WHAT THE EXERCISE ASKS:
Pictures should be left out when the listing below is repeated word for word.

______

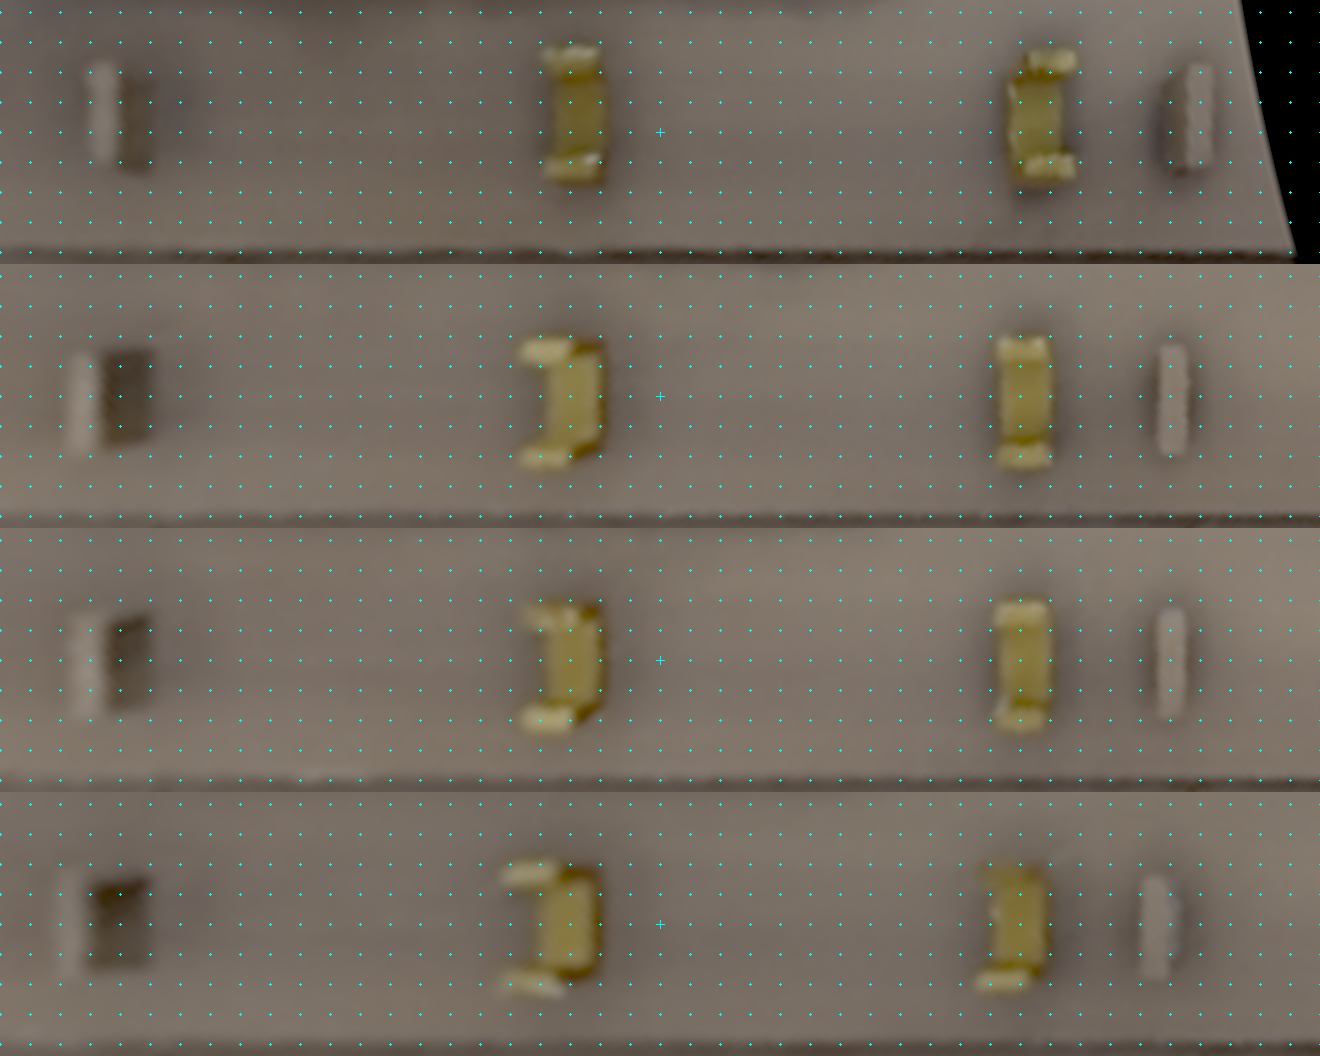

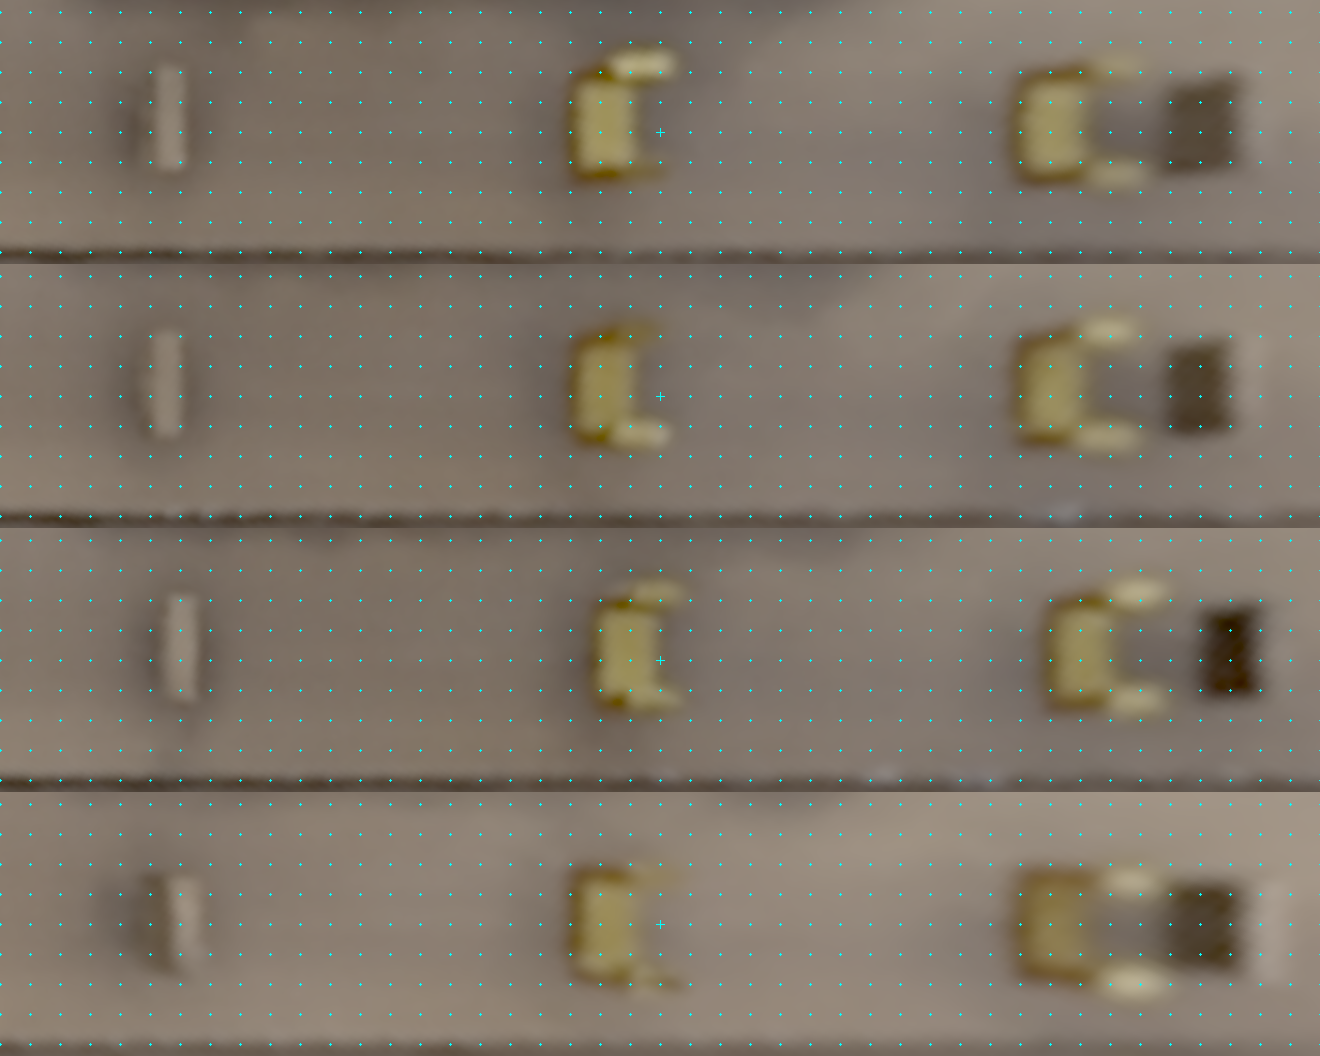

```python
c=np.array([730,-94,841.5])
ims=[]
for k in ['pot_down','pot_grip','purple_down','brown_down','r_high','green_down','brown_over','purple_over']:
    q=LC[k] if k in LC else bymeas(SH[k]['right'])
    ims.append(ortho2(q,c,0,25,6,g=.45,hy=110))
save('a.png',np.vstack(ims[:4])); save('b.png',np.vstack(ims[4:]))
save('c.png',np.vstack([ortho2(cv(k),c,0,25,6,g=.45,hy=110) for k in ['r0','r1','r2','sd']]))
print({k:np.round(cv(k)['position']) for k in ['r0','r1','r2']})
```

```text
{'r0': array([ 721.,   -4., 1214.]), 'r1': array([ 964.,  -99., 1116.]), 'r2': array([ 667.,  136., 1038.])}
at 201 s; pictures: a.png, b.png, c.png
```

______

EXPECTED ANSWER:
```python
c=np.array([730,-94,841.5])
ims=[]
for k in ['pot_down','pot_grip','purple_down','brown_down','r_high','green_down','brown_over','purple_over']:
    q=LC[k] if k in LC else bymeas(SH[k]['right'])
    ims.append(ortho2(q,c,0,25,6,g=.45,hy=110))
save('a.png',np.vstack(ims[:4])); save('b.png',np.vstack(ims[4:]))
save('c.png',np.vstack([ortho2(cv(k),c,0,25,6,g=.45,hy=110) for k in ['r0','r1','r2','sd']]))
print({k:np.round(cv(k)['position']) for k in ['r0','r1','r2']})
```

```text
{'r0': array([ 721.,   -4., 1214.]), 'r1': array([ 964.,  -99., 1116.]), 'r2': array([ 667.,  136., 1038.])}
at 201 s; pictures: a.png, b.png, c.png
```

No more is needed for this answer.